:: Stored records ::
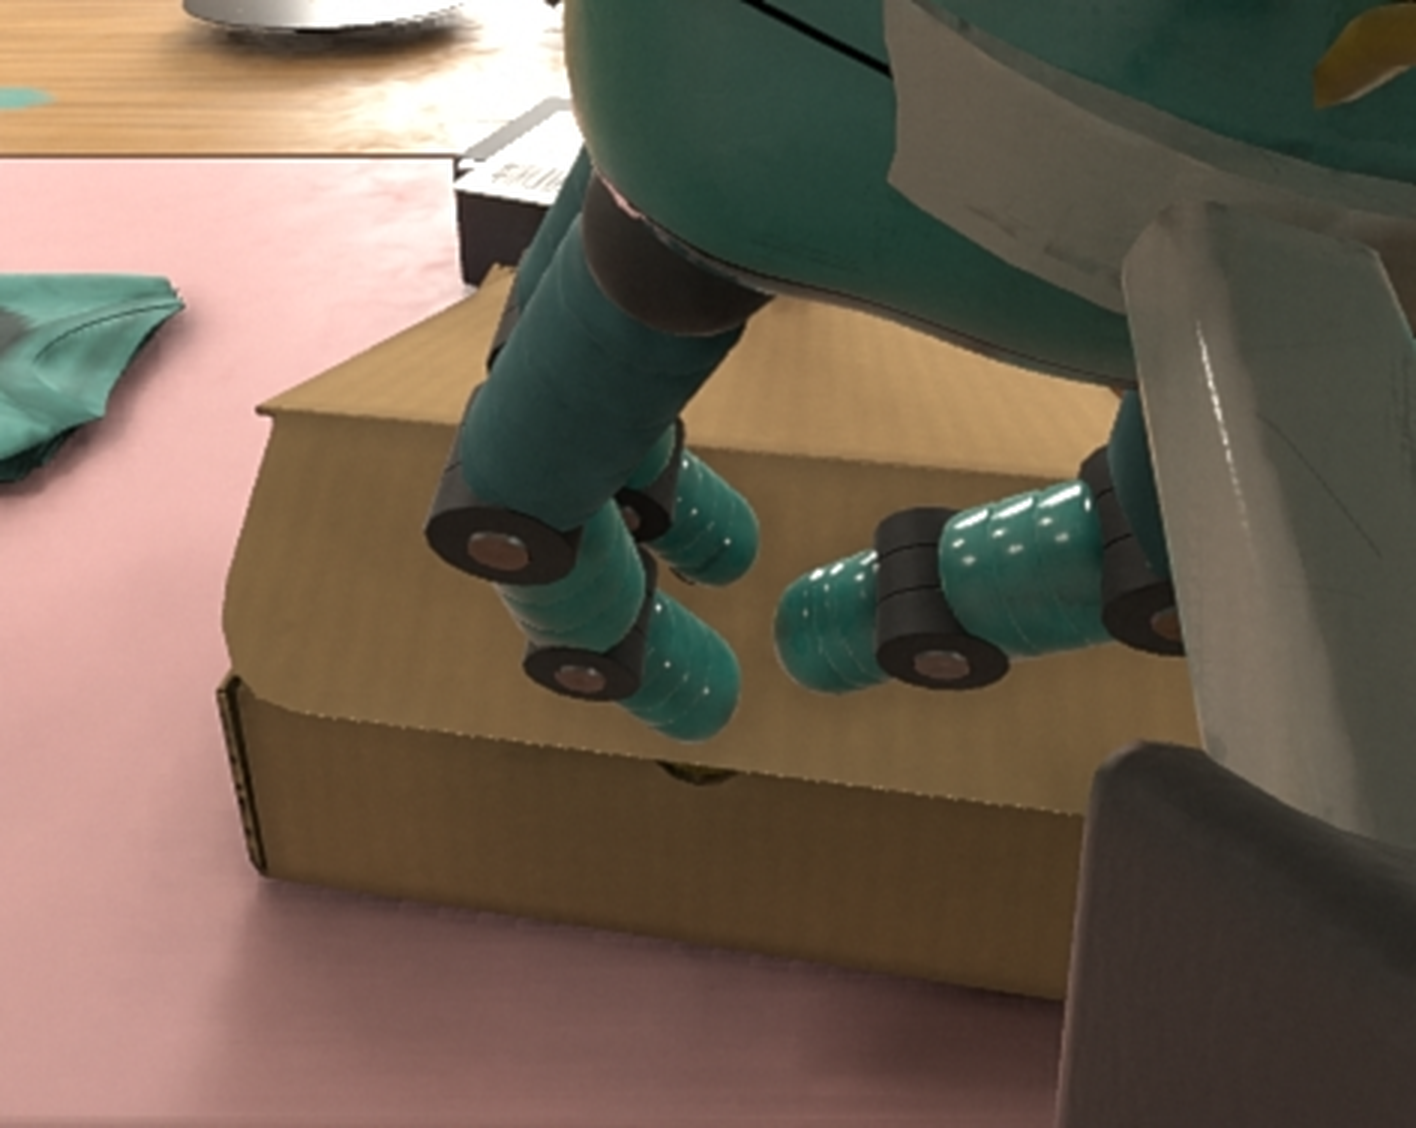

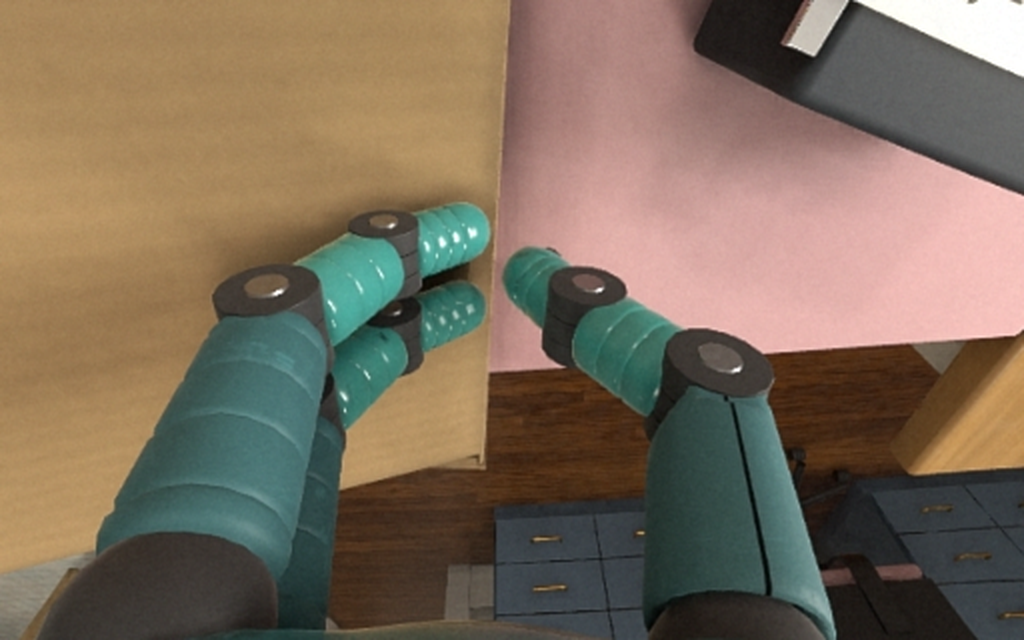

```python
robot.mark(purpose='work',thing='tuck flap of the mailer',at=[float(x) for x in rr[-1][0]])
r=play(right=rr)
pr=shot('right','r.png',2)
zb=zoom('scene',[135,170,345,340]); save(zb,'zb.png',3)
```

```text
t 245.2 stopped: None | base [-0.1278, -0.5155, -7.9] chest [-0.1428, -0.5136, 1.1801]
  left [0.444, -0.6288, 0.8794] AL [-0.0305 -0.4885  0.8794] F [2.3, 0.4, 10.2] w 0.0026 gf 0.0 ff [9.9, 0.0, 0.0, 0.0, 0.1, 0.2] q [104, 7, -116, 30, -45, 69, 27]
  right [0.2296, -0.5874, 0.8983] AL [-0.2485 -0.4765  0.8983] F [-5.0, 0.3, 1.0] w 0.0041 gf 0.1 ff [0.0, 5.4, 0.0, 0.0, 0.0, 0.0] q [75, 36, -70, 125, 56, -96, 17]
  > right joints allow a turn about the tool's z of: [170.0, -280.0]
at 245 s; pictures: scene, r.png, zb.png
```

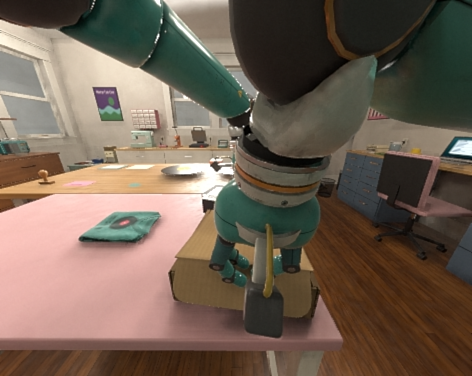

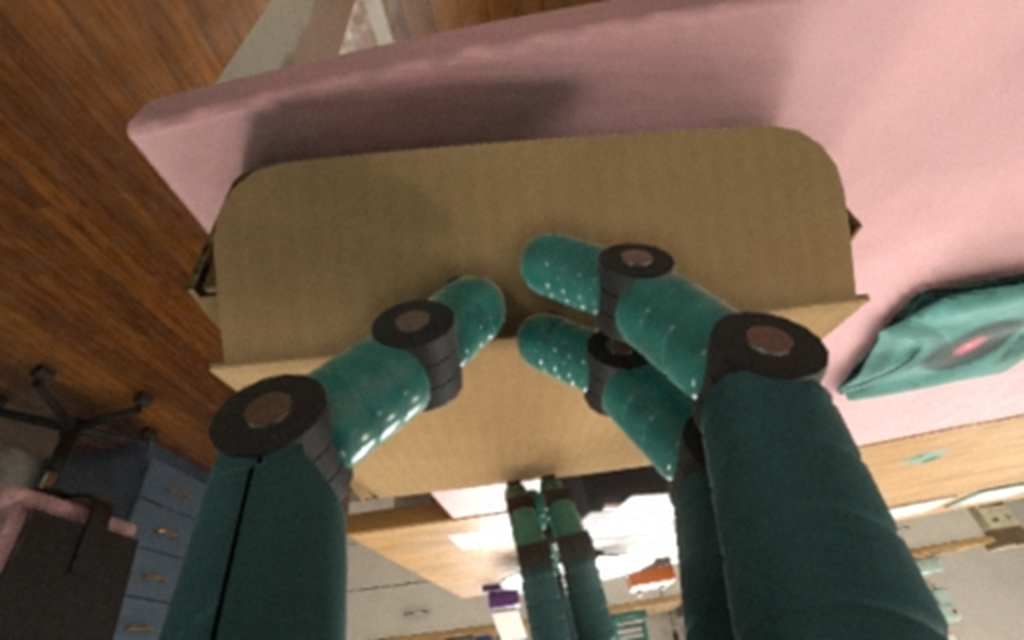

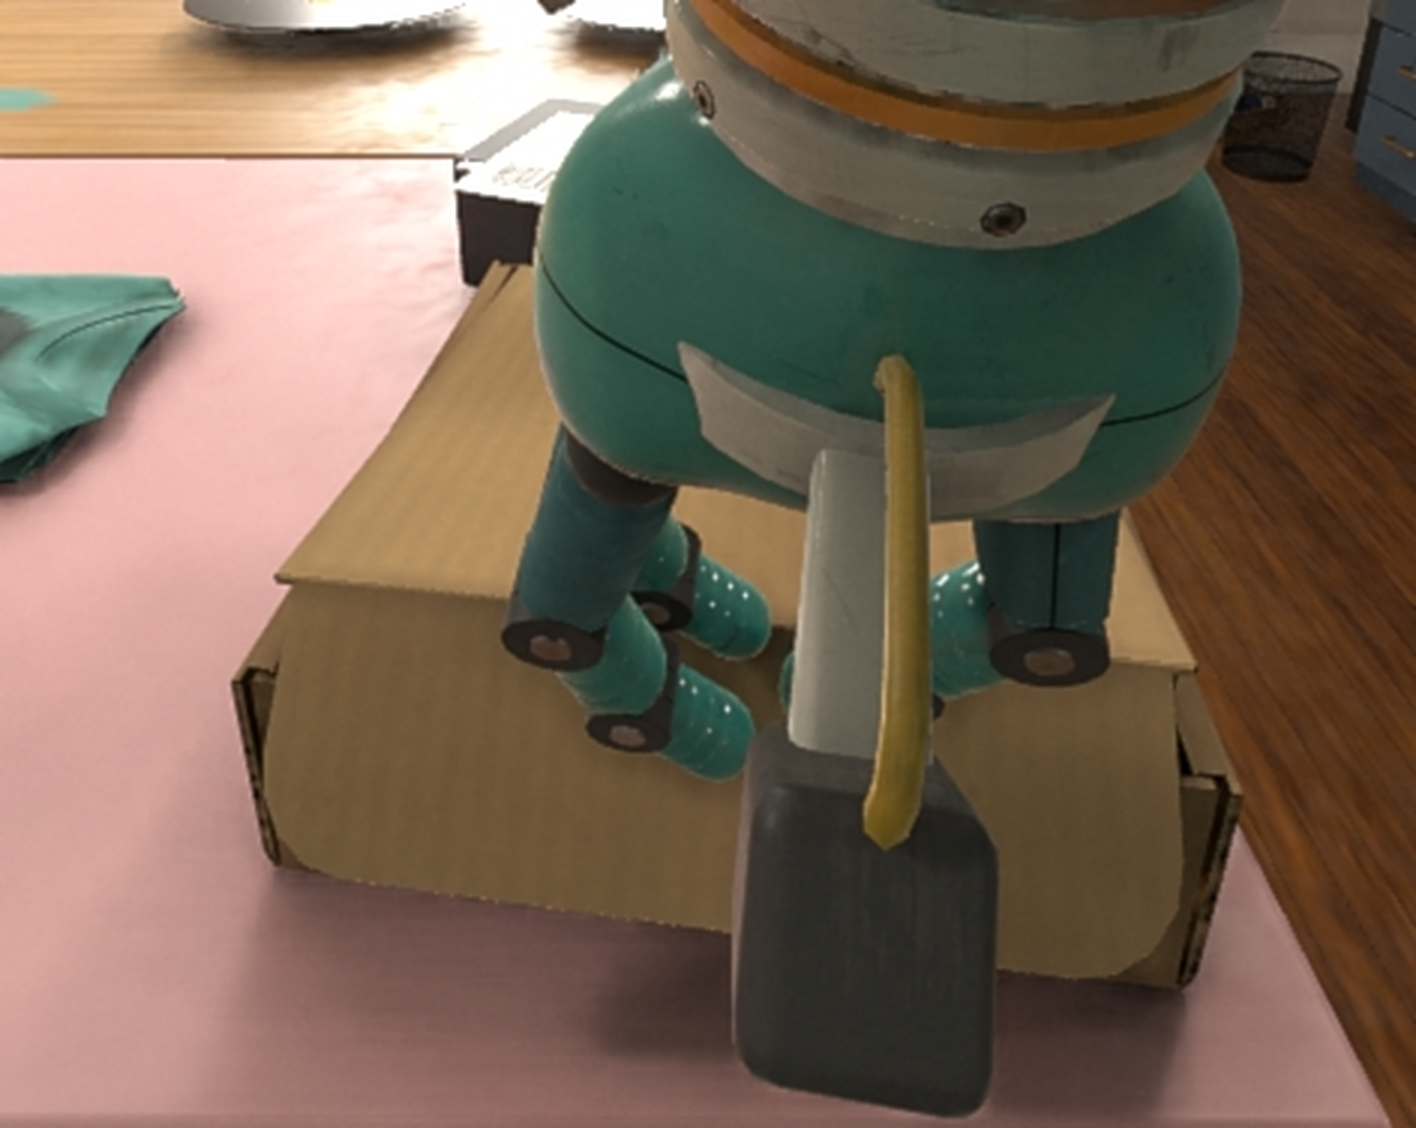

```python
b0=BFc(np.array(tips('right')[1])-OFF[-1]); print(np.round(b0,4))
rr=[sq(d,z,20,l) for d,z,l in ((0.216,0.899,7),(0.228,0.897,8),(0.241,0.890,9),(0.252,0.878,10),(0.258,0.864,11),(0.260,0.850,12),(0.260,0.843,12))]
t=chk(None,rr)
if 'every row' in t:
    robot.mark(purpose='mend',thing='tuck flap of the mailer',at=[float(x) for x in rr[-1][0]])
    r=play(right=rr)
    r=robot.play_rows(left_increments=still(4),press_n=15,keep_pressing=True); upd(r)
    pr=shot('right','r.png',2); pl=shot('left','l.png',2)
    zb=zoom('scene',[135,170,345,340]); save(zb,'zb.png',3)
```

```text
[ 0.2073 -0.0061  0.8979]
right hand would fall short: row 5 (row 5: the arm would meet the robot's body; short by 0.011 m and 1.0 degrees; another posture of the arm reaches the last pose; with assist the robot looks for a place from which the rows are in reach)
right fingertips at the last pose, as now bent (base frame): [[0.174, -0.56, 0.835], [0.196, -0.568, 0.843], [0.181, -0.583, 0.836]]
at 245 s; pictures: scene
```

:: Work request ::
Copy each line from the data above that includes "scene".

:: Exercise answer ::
zb=zoom('scene',[135,170,345,340]); save(zb,'zb.png',3)
at 245 s; pictures: scene, r.png, zb.png
    zb=zoom('scene',[135,170,345,340]); save(zb,'zb.png',3)
at 245 s; pictures: scene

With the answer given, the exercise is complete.